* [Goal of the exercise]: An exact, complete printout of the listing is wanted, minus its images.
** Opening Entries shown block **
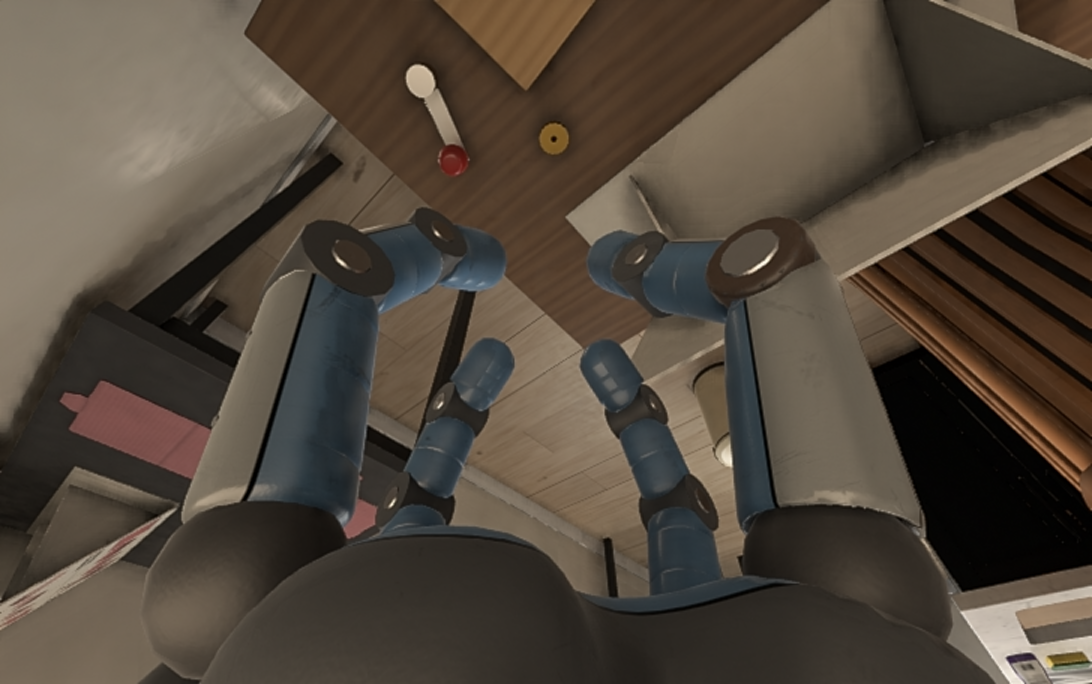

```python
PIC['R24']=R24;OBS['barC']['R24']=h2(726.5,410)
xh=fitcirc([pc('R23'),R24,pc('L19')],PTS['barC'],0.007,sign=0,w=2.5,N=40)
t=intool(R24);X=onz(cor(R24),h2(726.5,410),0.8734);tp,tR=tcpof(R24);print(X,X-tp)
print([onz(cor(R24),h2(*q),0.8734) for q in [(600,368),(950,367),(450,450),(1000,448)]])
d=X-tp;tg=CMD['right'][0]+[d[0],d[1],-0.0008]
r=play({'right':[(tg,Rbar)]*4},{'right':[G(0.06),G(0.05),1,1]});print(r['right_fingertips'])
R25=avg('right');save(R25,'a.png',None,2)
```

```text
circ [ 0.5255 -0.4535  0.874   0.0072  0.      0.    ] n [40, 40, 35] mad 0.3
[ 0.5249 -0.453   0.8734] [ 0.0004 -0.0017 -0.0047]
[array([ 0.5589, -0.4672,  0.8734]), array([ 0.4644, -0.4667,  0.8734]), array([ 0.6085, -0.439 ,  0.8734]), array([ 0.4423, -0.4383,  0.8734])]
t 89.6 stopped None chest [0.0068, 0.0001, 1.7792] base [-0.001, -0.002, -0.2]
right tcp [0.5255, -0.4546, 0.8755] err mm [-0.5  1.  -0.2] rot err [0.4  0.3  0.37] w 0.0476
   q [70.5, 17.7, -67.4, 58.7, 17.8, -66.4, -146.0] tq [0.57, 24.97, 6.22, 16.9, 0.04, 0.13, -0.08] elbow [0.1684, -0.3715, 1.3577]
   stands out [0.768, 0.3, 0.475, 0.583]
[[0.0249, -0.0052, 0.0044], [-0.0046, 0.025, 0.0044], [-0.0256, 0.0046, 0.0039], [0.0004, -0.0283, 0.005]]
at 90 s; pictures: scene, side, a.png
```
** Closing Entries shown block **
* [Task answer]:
```python
PIC['R24']=R24;OBS['barC']['R24']=h2(726.5,410)
xh=fitcirc([pc('R23'),R24,pc('L19')],PTS['barC'],0.007,sign=0,w=2.5,N=40)
t=intool(R24);X=onz(cor(R24),h2(726.5,410),0.8734);tp,tR=tcpof(R24);print(X,X-tp)
print([onz(cor(R24),h2(*q),0.8734) for q in [(600,368),(950,367),(450,450),(1000,448)]])
d=X-tp;tg=CMD['right'][0]+[d[0],d[1],-0.0008]
r=play({'right':[(tg,Rbar)]*4},{'right':[G(0.06),G(0.05),1,1]});print(r['right_fingertips'])
R25=avg('right');save(R25,'a.png',None,2)
```

```text
circ [ 0.5255 -0.4535  0.874   0.0072  0.      0.    ] n [40, 40, 35] mad 0.3
[ 0.5249 -0.453   0.8734] [ 0.0004 -0.0017 -0.0047]
[array([ 0.5589, -0.4672,  0.8734]), array([ 0.4644, -0.4667,  0.8734]), array([ 0.6085, -0.439 ,  0.8734]), array([ 0.4423, -0.4383,  0.8734])]
t 89.6 stopped None chest [0.0068, 0.0001, 1.7792] base [-0.001, -0.002, -0.2]
right tcp [0.5255, -0.4546, 0.8755] err mm [-0.5  1.  -0.2] rot err [0.4  0.3  0.37] w 0.0476
   q [70.5, 17.7, -67.4, 58.7, 17.8, -66.4, -146.0] tq [0.57, 24.97, 6.22, 16.9, 0.04, 0.13, -0.08] elbow [0.1684, -0.3715, 1.3577]
   stands out [0.768, 0.3, 0.475, 0.583]
[[0.0249, -0.0052, 0.0044], [-0.0046, 0.025, 0.0044], [-0.0256, 0.0046, 0.0039], [0.0004, -0.0283, 0.005]]
at 90 s; pictures: scene, side, a.png
```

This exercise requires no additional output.